Murnaghan Interview with Sir John Holmes, former UN Head of Humanitarian Affairs, 12.07.15

Sunday 12 July 2015

Murnaghan Interview with Sir John Holmes, former UN Head of Humanitarian Affairs, 12.07.15


ANY QUOTES MUST BE ATTRIBUTED TO MURNAGHAN, SKY NEWS

DERMOT MURNAGHAN: Now more than four million Syrians have fled their country since civil war broke out in 2011.  Added to that, more than seven million people within Syria have had to leave their homes because of the fighting, they’ve been displaced.  It’s the biggest refugee population from a single conflict in a generation.  Sir John Hunt is the former Under Secretary General for Humanitarian Affairs and Emergency Relief at the United Nations, he is now the co-chairman of the International Rescue Committee UK and very good morning to you Sir John.  Just those numbers are spine-chilling and we hear of course that the pace is accelerating.  

SIR JOHN HOLMES: The numbers are truly appalling and I think we are not really taking the full measure of them because we have become too used to it. It is a dreadful crisis with dreadful human consequences for the refugees, for those still living in Syria and for the countries around it and to be honest, the international community is just not doing enough in any sense.  We need first of all to fix the problem, we need another major international initiative to get round the table to try and do something about the problem, otherwise it is simply going to get worse and worse and the numbers are going to accelerate.  Those people are no longer staying where they were in Lebanon or Jordan, which are suffering hugely from the influx, they are beginning to move to Europe and that’s why we see the crisis in the Mediterranean as well.

DM: And Turkey, in terms of numbers, bearing the brunt.  

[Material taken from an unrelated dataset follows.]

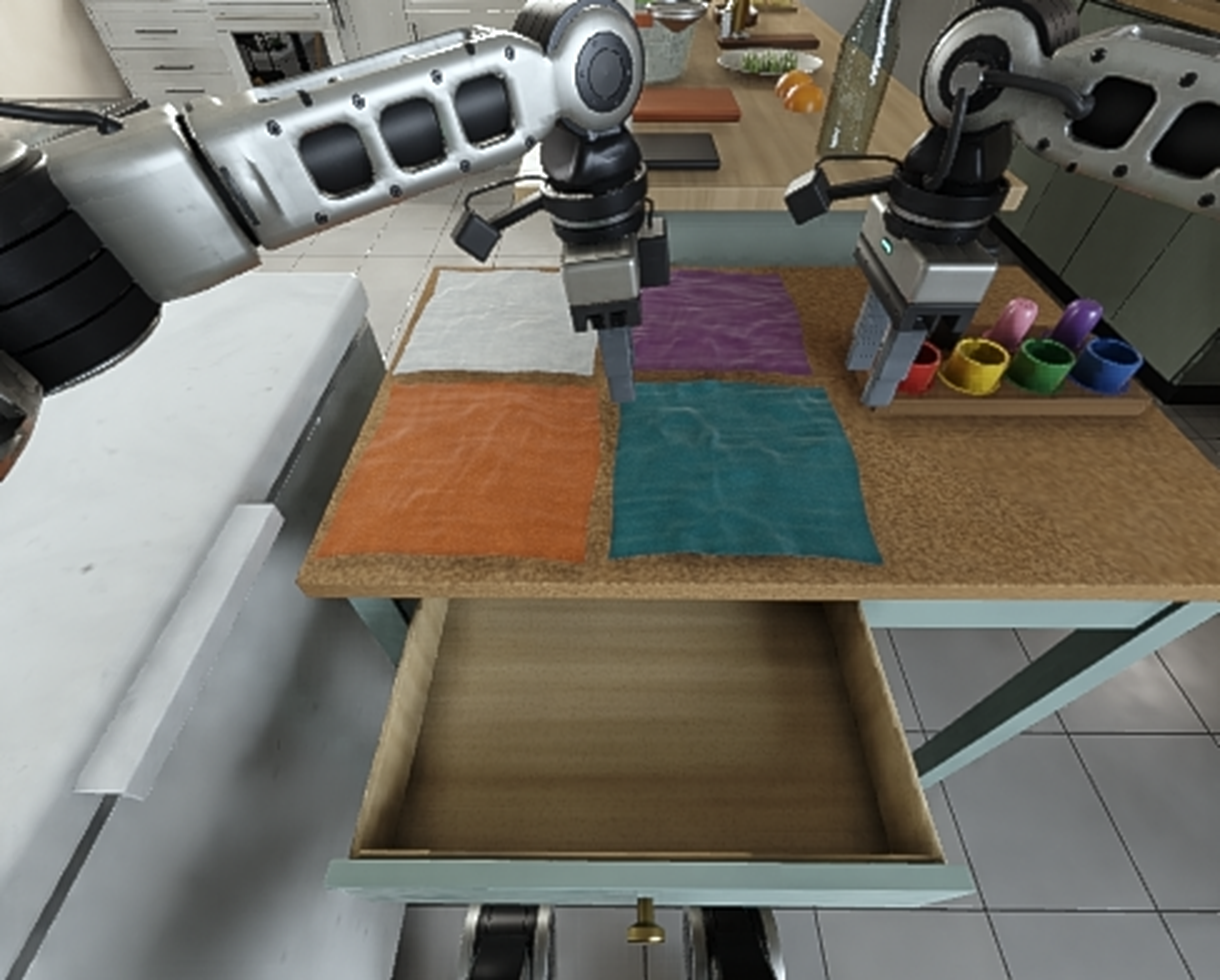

SIR JOHN HOLMES: I think Turkey has something like one and a half million refugees but in Lebanon it is one third of the population are now either Syrians or Palestinians.  Jordan, 20% of the population are now Syrians.  This is putting enormous strain on countries which are fragile and not particularly economically strong to start with and I think one of the things we need to do apart from continuing to finance the immediate relief for the refugees, is to give more help to those countries to bear that burden because they are acting in a way as our collective security by looking after these people, we owe it to them to really step up to the plate more than we have done.  I am not blaming the UK particularly, the UK I think has been very generous in many ways, but the whole international community has to recognise the real seriousness of this situation and start to do more about it, otherwise we are going to pay the price here even more than we are already.

DM: And is part of that recognition also recognising the situation within Syria, that isn’t being solved any time soon, far from it and therefore one has to look at the numbers that have left Syria and those displaced within it, and make a view as to whether they are ever going to be able to go back.

SIR JOHN HOLMES: I think there is a huge question about whether Syria will ever be able to be put back together in the form it was before all this started and frankly I have my doubts about that but whatever the truth of that, what we need to do now, what the international community need to do, the Americans and the Russians and the British and the Turks and the Saudis and the Iranians, is actually get round a table without preconditions, to discuss how to bring this civil war in Syria to an end.  I don’t have a magic solution, I recognise all of the problems but I think if you can do it without preconditions, without for example insisting that Assad has to go first, maybe that will provide a way forward because if we simply wait for a military solution this is going to get worse, there may not be one for years if ever and meanwhile people are suffering and when people have been refugees for four or five years already, you’re losing a whole generation of children.  Most of those children are not at school in any shape or form, they are losing their education, they are losing their chance for the future, that’s why they are beginning to cross into Greece particularly.  This is a desperate situation which we are too complacent about.  

DM: So do you think the European Union as a whole then, the UK included, just in terms of numbers should take more Syrian refugees?   

SIR JOHN HOLMES: I think we should as a gesture of solidarity with those who are bearing the burden on the borders but this is not going to solve the problem.  There are far too many to come to Europe and you don’t want to simply move the problem wholesale here but if we are not prepared to take a decent number of those who are most vulnerable and suffer the most in the US and in the European Union and elsewhere, to show that we care, as a gesture of solidarity, than I think we have no credibility to talk to the countries around Syria and even to talk to the Syrians themselves, about what they should do next.  So I think we should take more, it doesn’t need to be a vast number but without doing that we really look as if we are uncaring and simply trying to keep the problem away from our borders, which we will not succeed in the end in doing.  

DM: Sir John, very interesting talking to you, thank you very much indeed. Sir John Holmes there, former Under Secretary General for Humanitarian Affairs and Emergency Relief at the UN.